On the downside, it’s shape required the player’s hands to be in, as IGN called it, “an uncomfortable parallel position.” Game Informer also described the controller as being “lame.”
But, on the inventive side, the controller also used a storage device called the “Visual Memory Unit” or VMU. The VMU was another aspect of the Dreamcast that was ahead of its time. Its LED screen could be used to display game information, it had some small buttons to be used as a very minimal handheld gaming device, and could even connect to some Sega arcade machines.
Developers found so many uses for the VMU that eventually engineers added a second VMU slot to the controller, and it was used for vibration packs that would provide tangible feedback from the game.
Seaman on Dreamcast
Seaman was the Dreamcast’s first real hit in Japan, and was a game unlike any that would be developed today.
One could almost consider Seaman to be a successor to the popular Tamagotchi toy. There is a limited number of things to do – the player’s only mission is to feed and care for their Seaman, which is effectively a carp with a human face and an incredible repository of trivia.
Some more fun facts about Seaman: it is one of the only games to utilize the Dreamcast’s microphone, it was listed by Game Informer in 2008 as being one of the “top ten weirdest of all time,” and in the English version, the Seaman is voiced by Leonard Nimoy!
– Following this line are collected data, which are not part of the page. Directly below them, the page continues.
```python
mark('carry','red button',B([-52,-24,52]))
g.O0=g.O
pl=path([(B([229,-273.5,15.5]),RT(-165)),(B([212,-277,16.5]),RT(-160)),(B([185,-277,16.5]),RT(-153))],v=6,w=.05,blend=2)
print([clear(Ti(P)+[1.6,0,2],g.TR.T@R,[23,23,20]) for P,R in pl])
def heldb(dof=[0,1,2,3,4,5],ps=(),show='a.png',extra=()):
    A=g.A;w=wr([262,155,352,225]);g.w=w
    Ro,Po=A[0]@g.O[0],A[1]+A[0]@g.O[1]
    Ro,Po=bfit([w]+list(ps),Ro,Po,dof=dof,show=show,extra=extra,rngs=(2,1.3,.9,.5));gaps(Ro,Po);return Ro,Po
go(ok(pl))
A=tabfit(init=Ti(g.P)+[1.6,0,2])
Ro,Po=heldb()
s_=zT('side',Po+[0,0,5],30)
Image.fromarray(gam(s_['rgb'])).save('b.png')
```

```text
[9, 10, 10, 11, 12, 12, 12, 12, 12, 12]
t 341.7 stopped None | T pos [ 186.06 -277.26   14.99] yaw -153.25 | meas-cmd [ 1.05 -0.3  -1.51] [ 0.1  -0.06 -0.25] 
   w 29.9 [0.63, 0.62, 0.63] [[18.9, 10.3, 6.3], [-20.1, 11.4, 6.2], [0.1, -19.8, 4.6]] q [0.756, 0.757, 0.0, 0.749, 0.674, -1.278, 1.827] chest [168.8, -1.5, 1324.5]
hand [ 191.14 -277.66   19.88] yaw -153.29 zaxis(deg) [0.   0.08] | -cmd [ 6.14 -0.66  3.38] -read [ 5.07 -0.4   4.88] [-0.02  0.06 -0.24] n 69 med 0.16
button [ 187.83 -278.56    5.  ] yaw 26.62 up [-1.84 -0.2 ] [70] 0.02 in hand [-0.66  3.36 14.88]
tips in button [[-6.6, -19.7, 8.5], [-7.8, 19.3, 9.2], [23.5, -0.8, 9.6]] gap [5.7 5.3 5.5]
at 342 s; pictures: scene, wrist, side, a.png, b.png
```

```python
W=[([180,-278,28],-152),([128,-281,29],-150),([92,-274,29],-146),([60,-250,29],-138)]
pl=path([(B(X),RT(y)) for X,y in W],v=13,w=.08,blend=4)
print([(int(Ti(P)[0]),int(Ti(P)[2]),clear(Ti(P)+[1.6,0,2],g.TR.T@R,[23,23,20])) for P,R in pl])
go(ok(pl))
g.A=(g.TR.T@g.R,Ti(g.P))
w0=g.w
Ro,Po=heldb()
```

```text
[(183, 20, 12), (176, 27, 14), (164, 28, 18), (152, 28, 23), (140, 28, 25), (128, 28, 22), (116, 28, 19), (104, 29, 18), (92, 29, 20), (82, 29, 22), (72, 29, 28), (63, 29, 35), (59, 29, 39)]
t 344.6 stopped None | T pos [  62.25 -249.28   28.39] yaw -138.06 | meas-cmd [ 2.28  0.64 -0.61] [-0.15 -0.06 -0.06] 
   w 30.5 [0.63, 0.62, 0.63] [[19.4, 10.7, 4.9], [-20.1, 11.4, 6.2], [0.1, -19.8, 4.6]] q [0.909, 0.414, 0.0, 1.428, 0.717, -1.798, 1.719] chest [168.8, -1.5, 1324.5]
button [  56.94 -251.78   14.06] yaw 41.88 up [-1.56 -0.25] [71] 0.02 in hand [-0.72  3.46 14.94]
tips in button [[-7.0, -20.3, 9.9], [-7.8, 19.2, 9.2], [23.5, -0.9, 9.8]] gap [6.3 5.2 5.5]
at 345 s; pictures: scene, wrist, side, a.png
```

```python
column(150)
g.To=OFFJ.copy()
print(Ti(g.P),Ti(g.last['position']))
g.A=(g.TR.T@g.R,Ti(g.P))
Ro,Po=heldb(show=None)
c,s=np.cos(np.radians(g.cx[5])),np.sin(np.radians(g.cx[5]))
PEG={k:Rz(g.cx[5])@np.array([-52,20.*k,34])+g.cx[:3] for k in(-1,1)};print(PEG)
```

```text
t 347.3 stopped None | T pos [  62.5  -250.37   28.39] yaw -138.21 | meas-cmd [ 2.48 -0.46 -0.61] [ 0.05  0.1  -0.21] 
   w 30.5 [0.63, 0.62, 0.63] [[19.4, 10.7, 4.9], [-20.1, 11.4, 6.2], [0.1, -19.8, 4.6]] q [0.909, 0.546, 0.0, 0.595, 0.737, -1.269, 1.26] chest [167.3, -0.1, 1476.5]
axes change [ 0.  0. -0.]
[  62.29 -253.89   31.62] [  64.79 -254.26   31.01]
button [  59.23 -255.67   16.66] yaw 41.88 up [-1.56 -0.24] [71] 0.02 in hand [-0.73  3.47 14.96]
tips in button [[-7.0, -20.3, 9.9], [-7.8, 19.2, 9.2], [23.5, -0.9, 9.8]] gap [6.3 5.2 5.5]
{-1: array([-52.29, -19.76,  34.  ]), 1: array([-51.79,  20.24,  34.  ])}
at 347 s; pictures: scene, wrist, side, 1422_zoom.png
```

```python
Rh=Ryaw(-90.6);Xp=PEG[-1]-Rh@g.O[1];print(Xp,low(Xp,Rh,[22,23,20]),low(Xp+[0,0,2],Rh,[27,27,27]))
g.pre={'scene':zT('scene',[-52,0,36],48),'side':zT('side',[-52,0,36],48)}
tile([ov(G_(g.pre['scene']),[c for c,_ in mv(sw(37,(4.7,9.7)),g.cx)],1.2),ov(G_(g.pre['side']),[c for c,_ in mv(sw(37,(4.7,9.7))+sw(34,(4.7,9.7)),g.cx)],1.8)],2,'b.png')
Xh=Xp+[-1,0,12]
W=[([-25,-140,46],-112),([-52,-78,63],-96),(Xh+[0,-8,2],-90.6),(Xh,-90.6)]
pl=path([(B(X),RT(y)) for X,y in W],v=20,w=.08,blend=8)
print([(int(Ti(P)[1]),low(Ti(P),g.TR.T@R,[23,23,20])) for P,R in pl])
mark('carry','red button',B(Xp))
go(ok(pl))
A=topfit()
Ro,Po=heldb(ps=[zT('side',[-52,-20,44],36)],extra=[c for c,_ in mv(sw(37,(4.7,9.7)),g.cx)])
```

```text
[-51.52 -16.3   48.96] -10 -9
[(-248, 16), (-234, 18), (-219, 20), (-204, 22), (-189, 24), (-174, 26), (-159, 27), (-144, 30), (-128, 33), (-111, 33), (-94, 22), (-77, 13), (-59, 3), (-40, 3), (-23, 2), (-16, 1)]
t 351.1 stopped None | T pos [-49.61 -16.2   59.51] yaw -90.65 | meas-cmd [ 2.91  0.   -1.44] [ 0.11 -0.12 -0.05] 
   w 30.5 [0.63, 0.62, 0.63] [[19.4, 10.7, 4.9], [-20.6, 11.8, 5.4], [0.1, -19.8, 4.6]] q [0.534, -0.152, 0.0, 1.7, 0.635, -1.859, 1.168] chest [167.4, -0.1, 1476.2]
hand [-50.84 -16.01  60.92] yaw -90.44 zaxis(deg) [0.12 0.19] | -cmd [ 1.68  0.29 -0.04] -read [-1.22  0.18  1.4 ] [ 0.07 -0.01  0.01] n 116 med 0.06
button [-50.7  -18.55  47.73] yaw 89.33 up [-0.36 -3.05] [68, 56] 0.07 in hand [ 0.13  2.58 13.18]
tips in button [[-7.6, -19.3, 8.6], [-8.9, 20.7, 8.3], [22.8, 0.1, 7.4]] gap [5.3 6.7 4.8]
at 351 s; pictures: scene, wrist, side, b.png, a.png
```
Sonic Adventure on Dreamcast
Sonic Adventure was supposed to have been the “centerpiece” of the Dreamcast launch. Even though its release was delayed, it still became the Dreamcast’s most popular game, selling 2.5 million copies.
Particularly notable for being the first Sonic to be a fully 3D platforming game, Sonic Adventure did receive some criticism for erratic camera angles and other technical glitches.
But it became popular because of its “luscious” visuals and iconic settings, like when Sonic runs down the side of a skyscraper. It was also well known for its multiple storylines and varying forms in which to play.
The demise of the Sega Dreamcast is still cause for woe in the gaming community. Short lived as a console and with an innovative library of games, it has achieved true cult status among those who know it.
But, even though it wasn’t appreciated enough in its time, it at least goes acknowledged now. Eurogamer mentioned that “nothing builds a cult like a tragic demise.” And true to form, the Dreamcast on many “best of” lists. IGN called it the eighth greatest video game console of all time in 2009, and in 2013, Edge said it was the tenth best console of the last twenty years.
So truly, despite the sad story of the Dreamcast’s initial life, it will live on forever in the gaming world’s heart.